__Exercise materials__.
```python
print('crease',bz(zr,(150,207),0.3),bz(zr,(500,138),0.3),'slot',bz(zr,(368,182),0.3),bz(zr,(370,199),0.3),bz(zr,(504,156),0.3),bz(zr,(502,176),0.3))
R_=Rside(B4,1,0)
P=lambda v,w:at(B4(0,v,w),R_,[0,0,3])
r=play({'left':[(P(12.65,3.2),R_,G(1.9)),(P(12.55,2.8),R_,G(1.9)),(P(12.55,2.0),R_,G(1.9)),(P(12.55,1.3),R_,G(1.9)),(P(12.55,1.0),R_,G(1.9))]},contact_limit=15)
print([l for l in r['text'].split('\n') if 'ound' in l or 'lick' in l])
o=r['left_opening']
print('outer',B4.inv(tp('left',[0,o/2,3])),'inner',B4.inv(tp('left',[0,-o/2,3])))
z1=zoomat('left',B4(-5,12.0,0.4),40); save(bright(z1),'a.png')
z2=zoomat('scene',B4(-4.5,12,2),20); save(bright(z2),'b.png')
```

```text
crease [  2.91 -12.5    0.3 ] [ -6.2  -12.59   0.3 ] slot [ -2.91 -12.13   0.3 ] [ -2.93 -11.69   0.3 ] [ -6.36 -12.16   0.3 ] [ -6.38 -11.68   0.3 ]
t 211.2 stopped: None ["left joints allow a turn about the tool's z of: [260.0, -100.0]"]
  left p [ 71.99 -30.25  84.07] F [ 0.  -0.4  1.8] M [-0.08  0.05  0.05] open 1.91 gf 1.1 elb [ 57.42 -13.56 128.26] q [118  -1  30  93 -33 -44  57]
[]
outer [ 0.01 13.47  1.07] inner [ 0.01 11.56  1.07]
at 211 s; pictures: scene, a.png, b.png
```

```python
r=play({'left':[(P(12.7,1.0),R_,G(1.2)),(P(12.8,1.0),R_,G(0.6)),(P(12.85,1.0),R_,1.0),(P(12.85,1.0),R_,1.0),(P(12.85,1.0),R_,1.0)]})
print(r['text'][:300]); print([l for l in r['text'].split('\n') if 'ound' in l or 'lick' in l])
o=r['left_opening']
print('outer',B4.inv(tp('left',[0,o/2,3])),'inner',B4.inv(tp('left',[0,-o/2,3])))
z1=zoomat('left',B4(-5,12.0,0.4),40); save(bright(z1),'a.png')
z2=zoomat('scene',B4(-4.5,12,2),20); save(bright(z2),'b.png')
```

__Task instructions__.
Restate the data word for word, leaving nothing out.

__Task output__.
```python
print('crease',bz(zr,(150,207),0.3),bz(zr,(500,138),0.3),'slot',bz(zr,(368,182),0.3),bz(zr,(370,199),0.3),bz(zr,(504,156),0.3),bz(zr,(502,176),0.3))
R_=Rside(B4,1,0)
P=lambda v,w:at(B4(0,v,w),R_,[0,0,3])
r=play({'left':[(P(12.65,3.2),R_,G(1.9)),(P(12.55,2.8),R_,G(1.9)),(P(12.55,2.0),R_,G(1.9)),(P(12.55,1.3),R_,G(1.9)),(P(12.55,1.0),R_,G(1.9))]},contact_limit=15)
print([l for l in r['text'].split('\n') if 'ound' in l or 'lick' in l])
o=r['left_opening']
print('outer',B4.inv(tp('left',[0,o/2,3])),'inner',B4.inv(tp('left',[0,-o/2,3])))
z1=zoomat('left',B4(-5,12.0,0.4),40); save(bright(z1),'a.png')
z2=zoomat('scene',B4(-4.5,12,2),20); save(bright(z2),'b.png')
```

```text
crease [  2.91 -12.5    0.3 ] [ -6.2  -12.59   0.3 ] slot [ -2.91 -12.13   0.3 ] [ -2.93 -11.69   0.3 ] [ -6.36 -12.16   0.3 ] [ -6.38 -11.68   0.3 ]
t 211.2 stopped: None ["left joints allow a turn about the tool's z of: [260.0, -100.0]"]
  left p [ 71.99 -30.25  84.07] F [ 0.  -0.4  1.8] M [-0.08  0.05  0.05] open 1.91 gf 1.1 elb [ 57.42 -13.56 128.26] q [118  -1  30  93 -33 -44  57]
[]
outer [ 0.01 13.47  1.07] inner [ 0.01 11.56  1.07]
at 211 s; pictures: scene, a.png, b.png
```

```python
r=play({'left':[(P(12.7,1.0),R_,G(1.2)),(P(12.8,1.0),R_,G(0.6)),(P(12.85,1.0),R_,1.0),(P(12.85,1.0),R_,1.0),(P(12.85,1.0),R_,1.0)]})
print(r['text'][:300]); print([l for l in r['text'].split('\n') if 'ound' in l or 'lick' in l])
o=r['left_opening']
print('outer',B4.inv(tp('left',[0,o/2,3])),'inner',B4.inv(tp('left',[0,-o/2,3])))
z1=zoomat('left',B4(-5,12.0,0.4),40); save(bright(z1),'a.png')
z2=zoomat('scene',B4(-4.5,12,2),20); save(bright(z2),'b.png')
```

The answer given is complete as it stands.